又是端午节,这几天夜里,多次见到亲爱的妈妈。
五十年前的那个端午节,在生产队割麦子的社员,一人分了两个粽子,我先割到头,将我和母亲的四个都领了,我吃了两个,给母亲留了两个,转身帮母亲割麦去了。
在收工回家的路上,看看前后左右无人,母亲轻声对我说:今天过节,四个粽子你吃上三个,给我留一个行不行?
原来母亲误认为我将四个粽子都吃了。但她当着乡亲们没流露一点责备我的意思。只在我们母子独处时,才慢声细语给我讲道理。
上大学后第一个暑假回家,看到家中艰难的生计,我准备辍学。母亲说话了:你爸没钱,能借钱让你上学。但你爸以后有了钱,却不能借个机会让你上学。我含着眼泪,又踏上了求学的道路。

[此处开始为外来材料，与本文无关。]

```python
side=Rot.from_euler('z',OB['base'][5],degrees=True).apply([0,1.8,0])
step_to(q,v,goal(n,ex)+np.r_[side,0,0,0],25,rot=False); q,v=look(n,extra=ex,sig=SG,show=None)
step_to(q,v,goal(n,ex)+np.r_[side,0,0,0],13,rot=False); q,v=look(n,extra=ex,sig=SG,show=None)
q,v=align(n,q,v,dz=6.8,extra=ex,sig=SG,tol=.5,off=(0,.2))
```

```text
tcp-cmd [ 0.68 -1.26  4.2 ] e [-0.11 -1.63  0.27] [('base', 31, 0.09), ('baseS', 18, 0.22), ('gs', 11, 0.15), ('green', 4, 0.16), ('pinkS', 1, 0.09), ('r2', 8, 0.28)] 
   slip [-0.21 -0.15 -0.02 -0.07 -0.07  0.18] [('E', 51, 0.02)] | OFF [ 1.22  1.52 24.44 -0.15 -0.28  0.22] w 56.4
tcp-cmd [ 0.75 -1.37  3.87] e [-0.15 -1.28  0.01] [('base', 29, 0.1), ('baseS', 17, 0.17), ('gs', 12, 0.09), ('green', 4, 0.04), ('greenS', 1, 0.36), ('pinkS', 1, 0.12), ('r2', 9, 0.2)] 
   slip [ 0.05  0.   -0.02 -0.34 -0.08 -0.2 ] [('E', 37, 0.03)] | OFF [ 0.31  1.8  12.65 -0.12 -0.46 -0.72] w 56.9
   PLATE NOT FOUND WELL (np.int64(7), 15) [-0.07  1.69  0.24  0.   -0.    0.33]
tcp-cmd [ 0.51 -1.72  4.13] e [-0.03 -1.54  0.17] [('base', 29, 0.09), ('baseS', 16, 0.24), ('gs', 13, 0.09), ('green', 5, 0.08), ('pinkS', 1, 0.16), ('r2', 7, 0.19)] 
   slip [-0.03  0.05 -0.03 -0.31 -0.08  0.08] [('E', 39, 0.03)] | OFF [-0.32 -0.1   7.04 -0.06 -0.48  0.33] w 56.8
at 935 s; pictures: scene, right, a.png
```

大学毕业后,我第一次回家,母亲教导我:你上学期间再苦再难,你爸妈没借过别人一分钱。咱不欠别人一分钱人情。上班了,别人求你,合政策的事,别为难人,赶紧办。不合政策的事,好好给人家说,不能办。你爸妈没有钱,但不稀罕钱。就希望你有个好名声。
我敢对着全世界说:母亲一辈子别说打我,连骂都没骂过一声。我也敢对着苍天说:经我推荐和提拔的处级副处级干部超过了五十人,但我没收过一分钱礼!

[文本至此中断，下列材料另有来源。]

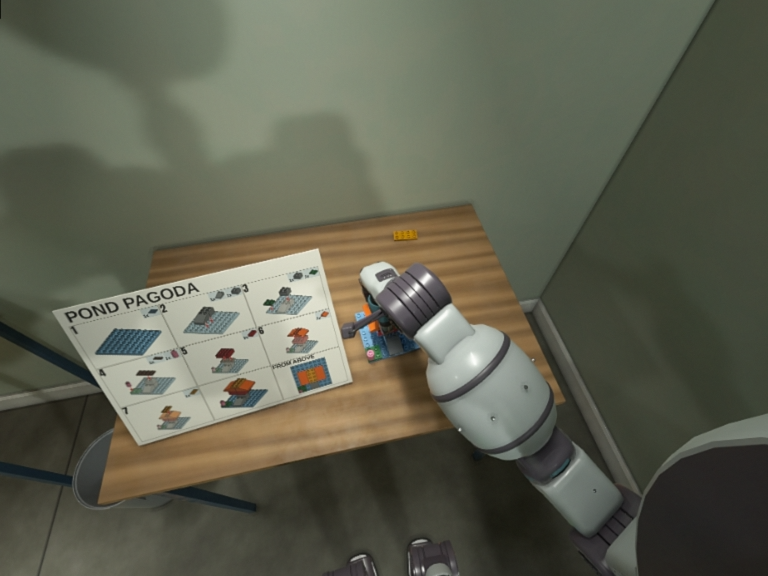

如此,在我退休的欢送会上,我才理直气壮地说:在人民日报的大院里,我挺着胸部走路,昂着头颅正做人,一路走来,堂堂正正,浩浩荡荡。
如此,在我们母子诀别之时,我问母亲:妈妈,还有什么不放心的事吗?她轻声回答:没有,有你在,我什么都放心。然后,慢慢闭上了眼睛。

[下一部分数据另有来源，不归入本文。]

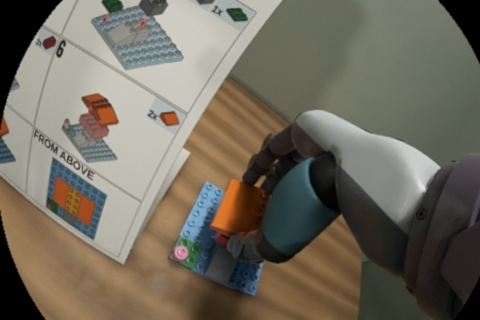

如此,我敢说,妈妈不仅以生命的乳汁哺育了我们,而且以思想的乳汁养育了我们。一个大字不识的妈妈,是伟大的教育家,被中国科学院的领导誉为“哲学家”。
如此,我才底气十足,在妈妈的墓碑上深深地刻上一行大字:这里长眠着中国母亲的楷模,我们亲爱的妈妈王引环女士。妈妈,我想您。